Di sisi lain, kompetisi tidak sehat dalam Pilkada, akan menghancurkan sendi-sendi persaudaraan antar umat muslim, khususnya di Aceh yang merupakan wilayah syari’at. Bayangkan, gara-gara pilkada banyak orang yang terjebak dalam kelompok kecil dan berbicara atas kepentingan mereka. Padahal kita punya ‘rumah besar’ yang siap menaungi semuanya, yaitu Islam. Rasanya, keterlauan jika Aceh bergolak karena kekuasaan dan runtuhnya nilai-nilai persaudaraan.
Kemenangan dalam kompetisi di Pilkada, hemat penulis bukanlah kemenangan yang dihitung berdasarkan kuantitas, bahwa kita berhasil mengantongi jutaan suara mengalahkan yang lain. Kemenangan yang sesungguhnya dalam kompetisi di pilkada bagi semua calon adalah menjalani setiap proses dan tahapan pilkada secara objektif dan sportif dan tidak melakukan strategi kotor yang merusak pasangan lain sebagai lawan kompetisi.
Kemenangan yang sesungguhnya juga adalah kelapangan hati dalam mengakui kekalahan dan keunggulan orang lain, bahwa kita menilai saingan kita lebih layak dan wajar menjadi pemenang dalam kompetisi pilkada. Lebih jauh lagi, bahwa pilkada Aceh hanya akan memberi arti bagi peserta kompetisi dan masyarakat secara umum manakala mereka saling bahu membahu membangun Aceh.
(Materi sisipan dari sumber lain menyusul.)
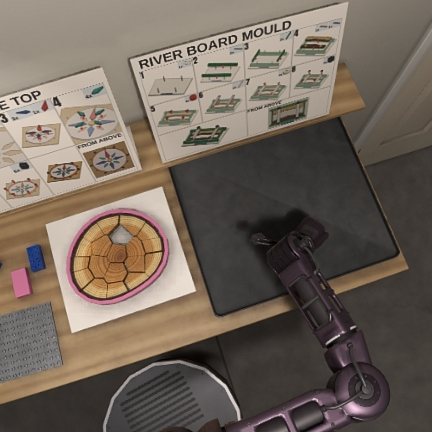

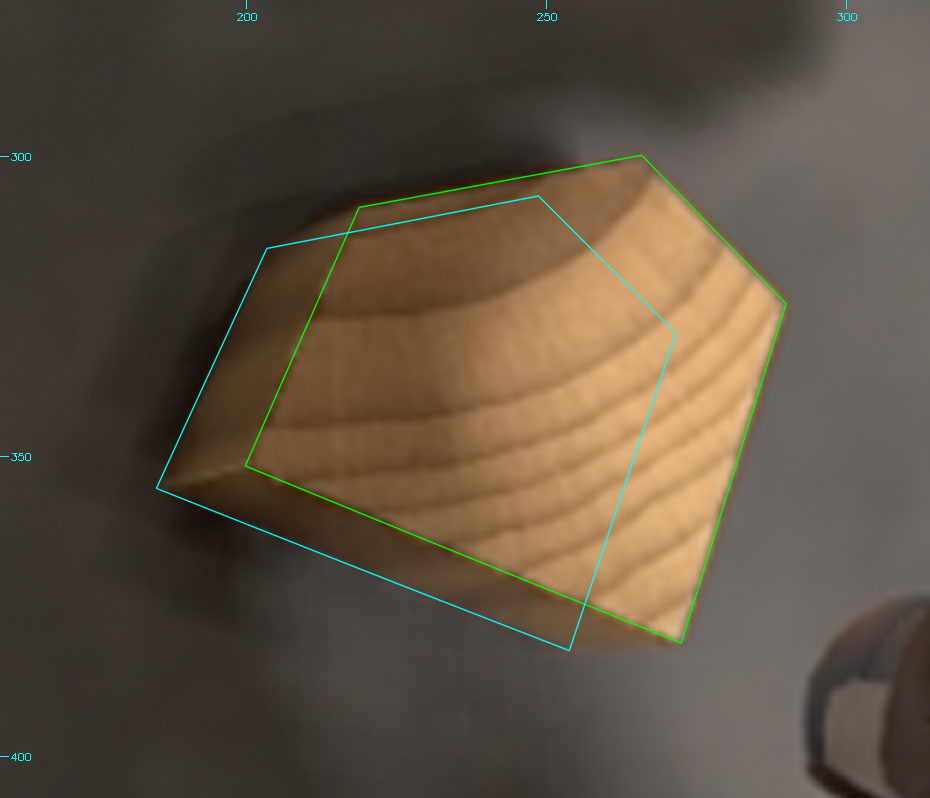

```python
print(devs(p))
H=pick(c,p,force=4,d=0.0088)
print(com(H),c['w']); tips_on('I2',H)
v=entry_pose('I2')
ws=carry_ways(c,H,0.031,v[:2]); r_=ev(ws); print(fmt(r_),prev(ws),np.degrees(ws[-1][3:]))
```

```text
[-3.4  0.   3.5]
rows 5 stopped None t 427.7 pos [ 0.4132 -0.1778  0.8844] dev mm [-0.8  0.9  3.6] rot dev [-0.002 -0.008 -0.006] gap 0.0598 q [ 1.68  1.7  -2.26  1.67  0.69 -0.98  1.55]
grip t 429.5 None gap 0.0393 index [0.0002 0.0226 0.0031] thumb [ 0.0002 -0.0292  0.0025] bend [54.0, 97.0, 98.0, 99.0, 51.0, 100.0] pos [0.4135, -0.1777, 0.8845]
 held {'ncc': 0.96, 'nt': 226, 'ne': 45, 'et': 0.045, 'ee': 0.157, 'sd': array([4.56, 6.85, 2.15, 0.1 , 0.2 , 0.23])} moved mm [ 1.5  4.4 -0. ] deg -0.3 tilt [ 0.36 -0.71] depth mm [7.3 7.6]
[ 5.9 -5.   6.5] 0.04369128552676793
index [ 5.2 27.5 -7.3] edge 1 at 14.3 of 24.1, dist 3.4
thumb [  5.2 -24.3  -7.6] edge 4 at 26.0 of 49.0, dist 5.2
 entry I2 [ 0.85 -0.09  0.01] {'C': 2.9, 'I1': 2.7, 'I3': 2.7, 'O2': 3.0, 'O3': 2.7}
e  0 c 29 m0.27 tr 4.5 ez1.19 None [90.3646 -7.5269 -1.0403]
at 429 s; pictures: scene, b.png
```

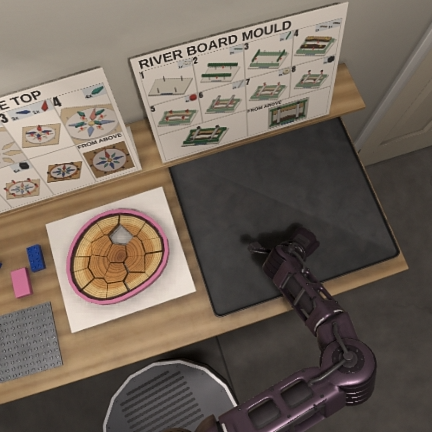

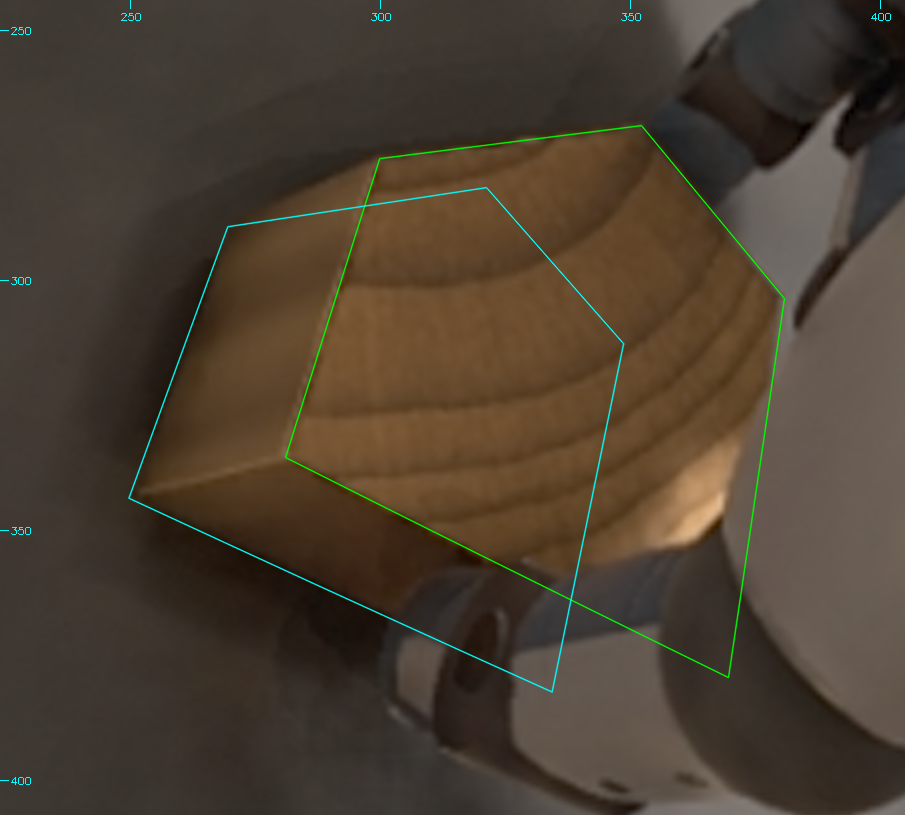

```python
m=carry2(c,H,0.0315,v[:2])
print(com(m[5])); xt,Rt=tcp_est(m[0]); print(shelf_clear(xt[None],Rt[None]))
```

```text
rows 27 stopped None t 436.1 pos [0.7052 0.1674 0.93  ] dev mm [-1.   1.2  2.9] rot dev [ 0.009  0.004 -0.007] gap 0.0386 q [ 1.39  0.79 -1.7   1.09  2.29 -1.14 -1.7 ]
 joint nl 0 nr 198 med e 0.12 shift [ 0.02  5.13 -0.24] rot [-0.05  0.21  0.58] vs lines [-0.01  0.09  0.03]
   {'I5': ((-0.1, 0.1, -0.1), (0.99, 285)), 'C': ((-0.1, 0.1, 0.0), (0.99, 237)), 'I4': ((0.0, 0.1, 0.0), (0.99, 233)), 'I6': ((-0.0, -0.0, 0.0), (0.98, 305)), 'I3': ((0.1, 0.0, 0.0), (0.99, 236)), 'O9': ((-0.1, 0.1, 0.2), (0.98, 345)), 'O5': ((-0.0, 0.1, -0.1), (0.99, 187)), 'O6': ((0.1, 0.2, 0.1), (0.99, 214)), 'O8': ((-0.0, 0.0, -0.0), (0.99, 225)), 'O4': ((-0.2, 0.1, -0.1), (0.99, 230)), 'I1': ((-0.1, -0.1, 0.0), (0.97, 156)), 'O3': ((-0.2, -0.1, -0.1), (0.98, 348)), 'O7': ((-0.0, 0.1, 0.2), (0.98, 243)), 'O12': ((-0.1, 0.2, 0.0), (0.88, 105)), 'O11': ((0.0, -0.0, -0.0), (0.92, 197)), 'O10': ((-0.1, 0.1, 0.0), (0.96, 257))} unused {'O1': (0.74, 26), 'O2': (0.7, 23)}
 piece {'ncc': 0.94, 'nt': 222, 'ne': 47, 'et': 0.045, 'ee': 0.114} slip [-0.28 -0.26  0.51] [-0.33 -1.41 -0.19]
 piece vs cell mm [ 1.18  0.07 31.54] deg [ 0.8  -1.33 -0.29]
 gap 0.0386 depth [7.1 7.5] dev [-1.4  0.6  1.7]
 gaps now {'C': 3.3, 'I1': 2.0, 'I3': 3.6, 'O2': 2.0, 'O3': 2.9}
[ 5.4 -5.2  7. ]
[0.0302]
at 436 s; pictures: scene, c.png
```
Untuk mewujudkan kompetisi sehat dalam pilkada Aceh, semua calon yang berkompetisi serta kelompok pendukungnya sejatinya mengedepankan etika berkompetisi. Sekiranya dimensi etika semakin ditonjolkan, pasti wajah pilkada akan semakin simpati, ramah, dan cerdas sehingga lahir rasa nyaman dan bangga pada masyarakat. Fastabiq al khairat.